Le « voyageur du Temps », selon l’expression de Philipe Sollers, donne son nom à la salle de lecture située à l’étage, sous une voute étoilée réalisée par l’Atelier Premiere. La décoration, signée Jacques Garcia, rappelle une bibliothèque luxueuse et élégante, mariant le bois et les tons vert et bleu nocturne. Les lampes imposantes ressemblent à des esquisses de montgolfières, l’une d’elles est pendue à une liane. L’environnement incite à l’évasion, quelques canapés et tables permettent de bouquiner sur place.

La librairie propose environ 12 000 titres en français et en anglais, du roman aux sciences humaines, en passant par la littérature jeunesse, les beaux-livres, la bande-dessinée et quelques DVD. Albertine applique le prix unique du livre pour ses ouvrages en français. En cas d’indisponibilité, il est possible de passer commande en France, et de récupérer le livre sur place sans frais supplémentaire, sous trois semaines. Derrière une vitrine, des livres anciens et rares de Simone de Beauvoir, Renan, Lamartine, Flaubert ou Bossuet, vendus entre 500 et 3500 dollars, attendent les acheteurs les plus fortunés. Albertine en fait l’acquisition grâce à une collaboration avec la librairie parisienne Hatchuel.

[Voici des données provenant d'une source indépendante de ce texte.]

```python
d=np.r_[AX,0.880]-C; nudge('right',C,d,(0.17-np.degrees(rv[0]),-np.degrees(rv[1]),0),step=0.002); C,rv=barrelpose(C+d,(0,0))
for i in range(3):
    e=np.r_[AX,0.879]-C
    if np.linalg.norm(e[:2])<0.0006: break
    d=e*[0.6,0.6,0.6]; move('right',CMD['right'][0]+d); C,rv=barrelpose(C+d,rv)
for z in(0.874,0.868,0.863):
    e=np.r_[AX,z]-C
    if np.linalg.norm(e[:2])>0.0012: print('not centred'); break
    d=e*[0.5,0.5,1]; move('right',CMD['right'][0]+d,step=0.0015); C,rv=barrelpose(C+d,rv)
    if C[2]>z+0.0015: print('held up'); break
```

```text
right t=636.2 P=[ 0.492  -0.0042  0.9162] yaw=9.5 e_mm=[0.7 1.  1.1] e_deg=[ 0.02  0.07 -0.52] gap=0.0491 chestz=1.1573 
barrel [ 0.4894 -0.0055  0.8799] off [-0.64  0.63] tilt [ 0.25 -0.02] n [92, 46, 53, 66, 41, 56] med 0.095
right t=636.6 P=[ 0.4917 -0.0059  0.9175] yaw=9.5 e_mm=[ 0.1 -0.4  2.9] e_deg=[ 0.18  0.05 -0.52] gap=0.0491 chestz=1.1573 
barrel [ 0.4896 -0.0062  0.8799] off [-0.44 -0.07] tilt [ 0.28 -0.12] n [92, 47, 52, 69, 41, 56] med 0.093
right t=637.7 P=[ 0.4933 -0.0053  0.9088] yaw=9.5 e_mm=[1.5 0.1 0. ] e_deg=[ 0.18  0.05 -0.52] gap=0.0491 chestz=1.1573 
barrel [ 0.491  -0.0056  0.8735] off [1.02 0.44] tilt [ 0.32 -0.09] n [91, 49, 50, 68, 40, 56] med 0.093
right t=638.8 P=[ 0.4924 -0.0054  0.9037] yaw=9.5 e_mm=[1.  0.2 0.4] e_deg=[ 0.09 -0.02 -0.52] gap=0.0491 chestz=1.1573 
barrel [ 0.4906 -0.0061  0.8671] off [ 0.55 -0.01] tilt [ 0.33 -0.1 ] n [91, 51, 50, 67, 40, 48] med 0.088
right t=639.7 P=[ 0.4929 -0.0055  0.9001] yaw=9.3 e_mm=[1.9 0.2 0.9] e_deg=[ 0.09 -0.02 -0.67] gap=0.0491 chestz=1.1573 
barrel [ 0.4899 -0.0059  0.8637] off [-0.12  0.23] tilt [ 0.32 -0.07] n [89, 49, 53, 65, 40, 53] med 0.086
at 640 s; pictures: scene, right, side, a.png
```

Pour installer la librairie dans le paysage culturel new-yorkais, Antonin Baudry, conseiller culturel à l’ambassade de France et scénariste de la bande dessinée Quai d’Orsay, a confié au journaliste Greil Marcus, ancien critique du magazine Rolling Stone et auteur de Lipstick Traces: A Secret History of the 20th Century, la direction artistique d’un festival. Un comité d’expert s’est constitué autour de Marcus, avec James Miller, professeur de sciences politiques à la New School, Alice Kaplan, directrice du département de Français de l’université Yale, John Rockwelll, ancien critique pour les pages culture du New York Times, et Mary Davis, directrice des Masters du Fashion Institute of Technology. Du 14 au 19 octobre, Albertine accueillera des rencontres culturelles franco-américaines. Emmanuel Carrère , auteur de Limonov qui sort en anglais ce mois-ci aux Etats-Unis, échangera par exemple avec Mary Gaitskill (Bad BehaviorDon’t Cry) et Percival Everett (ErasureAssumption). Le cinéaste Olivier Assayas, la réalisatrice Marjane Satrapi, les showrunners de Mad Men et d’Engrenages, Matthew Weiner et Alexandra Clert, les  économistes John F. Nash et Joseph Stiglitz sont aussi attendus.

972 Fifth Avenue (at 79th Street) New York, NY 10075. Horaires : Lundi – Jeudi, Samedi 11 à 19 heures. Vendredi 11 à 10 heures. Dimanche 11 à 18 heures.